Pouch loyalty app shows mobile is retailers’ lifeline

Eat is the first high-street brand to announce its involvement in the new Pouch loyalty app from Weve – the joint venture between mobile operators EE, O2 and Vodafone. It’s an important sign that the future of retail is interlinked with data and mobile devices.

Michael Barnett

The Pouch app allows consumers to access different loyalty accounts from one place, while also integrating ‘beacons’. These are a Bluetooth-based technology that means retailers can see who has entered their store and enables them to push targeted offers and messages to the individual. They pinpoint you much more accurately than a GPS, but only transmit the data to sensors close by.

This sounds like the kind of behaviour tracking that will undoubtedly polarise shoppers – at least to begin with.

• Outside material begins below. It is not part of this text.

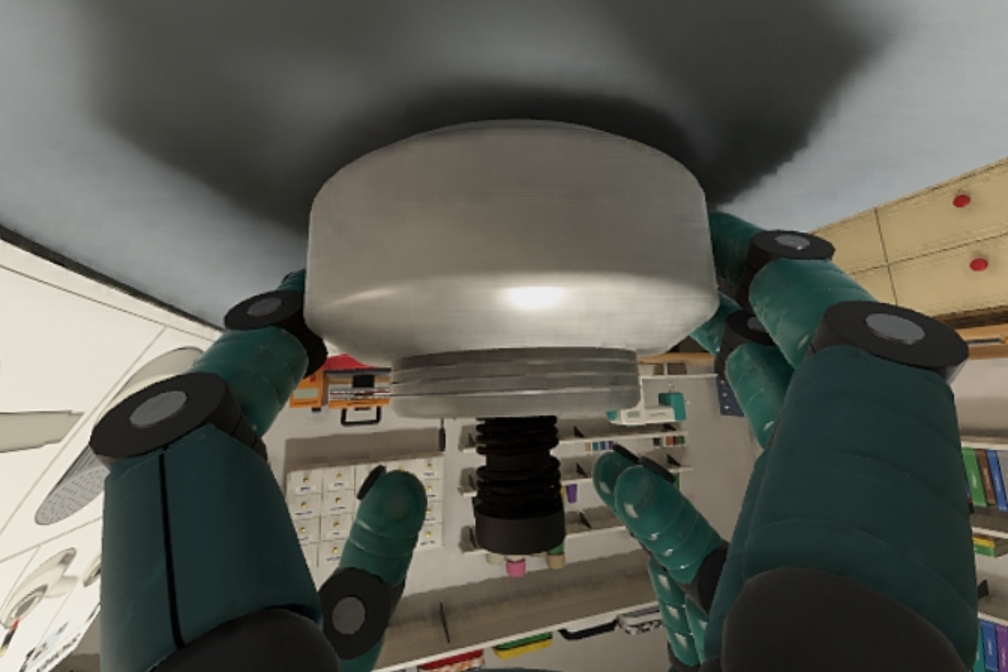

Gung-ho, tech-happy types will try anything if it promises to give them a new way of smart shopping, while the more cynical will give a wide berth to an app that tells a company when you’re in their shop.

That alone is enough to make one cautious about Pouch’s prospects of success, but it doesn’t change the fact that the mobile is the key that will unlock the next phase of growth for retailers. The location-based aspect of Pouch is just one facet of the now-inextricable link between smartphones and shopping. The loyalty side of it is potentially much more interesting.

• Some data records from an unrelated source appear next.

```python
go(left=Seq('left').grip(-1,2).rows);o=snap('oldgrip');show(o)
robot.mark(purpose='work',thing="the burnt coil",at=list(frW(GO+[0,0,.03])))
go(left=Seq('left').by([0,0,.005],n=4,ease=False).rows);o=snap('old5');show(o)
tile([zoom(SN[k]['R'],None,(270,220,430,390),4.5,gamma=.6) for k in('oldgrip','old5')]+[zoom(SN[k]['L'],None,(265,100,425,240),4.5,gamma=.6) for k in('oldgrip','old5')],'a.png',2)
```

As I wrote at the end of last year, mobile payment apps are one development that is going to make loyalty schemes – or targeted discounts at the very least – much more accessible. Pouch could follow in the same vein. Replacing all your cards, coupons and codes with one app makes things simpler and more manageable, both for consumers and for retailers.

It should lower the costs to brands of developing and running loyalty schemes, because it is up to them how ambitious they want to be, as well as how much data they want to collect and analyse. ‘White label’ services, where companies such as O2 owner Telefonica build a loyalty scheme on another company’s behalf, will likewise lower the barriers to entry, particularly for small businesses.

I haven’t even mentioned the more basic principles of mobile marketing for retailers yet. For example, having a mobile-optimised ecommerce site, and making sure your Google Maps listings are up-to-date with accurate details and a link to said site.

If you’re a retailer, you’re probably worried about showrooming (where consumers go into a shop to try out a product but could be looking online for better prices at the very same moment), however you probably also know consumers aren’t going to stop doing it. So surely it makes sense to ensure you’re giving them every opportunity to choose your brand then and there, whether it’s from the shelf or from the mobile screen.